Quem nunca comeu doce, quando come se lambuza. Diz-se o mesmo de quem nunca brincou na neve. A prima que o diga, esta que aqui chamo de Tuareg, a julgar pelas centenas de fotos nevadas. Depois de muito rolar nas areias escaldantes cariocas e nas dunas nordestinas, hoje ela rola em neves de T. S. Elliot. Além de anjo-palhaça, ela é muito volúvel. Na primeira vez que saiu do Brasil foi para Portugal, voltou apaixonada e foi avisando a todos: vou mudar-me para lá, onde meu coração está! Depois repetiu o mesmo discurso amoroso com a Argentina. Agora não quer saber de mais nada, só dos ianques. Disse que desta vez fica para pesquisar, não duvido, porém creio que o estudo assistemático das viagens ‘coast to coast’ tem-lhe oferecido melhor currículo em assuntos gerais.

A primeira cena-americana de Tuareg veio de São Francisco. No sobe-desce ladeira, adorou o bairro Castro, onde há uma bandeira arco-íris fincada em cada esquina. Esfuziante de alegria, sem saudade do Rio ou do Maranhão, pegou uma daquelas bandeiras e girou no meio da rua a gritar pra todo mundo – I’m not gay!
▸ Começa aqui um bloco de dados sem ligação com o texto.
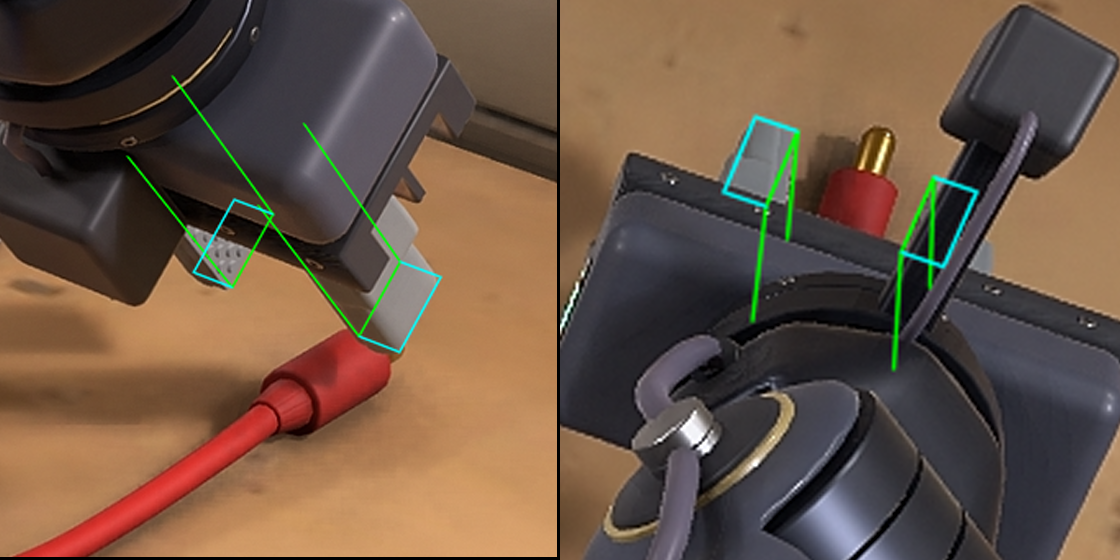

I’m not gay! – e se espantou de que ninguém deu bola, deram de ombros, e daí? alguém liga para o que é ou deixa de ser?, e ela achou isso o máximo. Eu não sei que bicho morde brasileiro que se manda, sem querer voltar. Seja de Nevada ou de Baden-Baden. É como um rito de iniciação global. Só sei que um dia o deslumbre cederá lugar ao feijão com arroz e farinha d’água. Um dia este anjo-borboleta sulcado no gelo vai voltar, ao menos para eu lhe cobrar - Cadê a minha cópia de “Carmem” na rotação certa? Nem fado, nem tango, oh yeah!
[Tinê Soares - 20/2/08 - 22:57:04]
N.R: A arte sobre a foto também é de Tinê

2 comentários:

Anônimo disse...

no ponto em que voce narrava: "a cozinha não tinha porta..." algumas boas lembranças me vieram a mente, e eu ja esperava alguma menção ao fogão a lenha, mas pra minha surpresa, surgiu um microondas, rerere.

ze disse...

ela vaga, pelos desertos da vida, a nômade itinerante, busca e procura algo que com certeza encontrará pois 'àquela que procura, achará; a que bate, será aberto e à que pede, será dado.' nossa senhora dos evangelhos.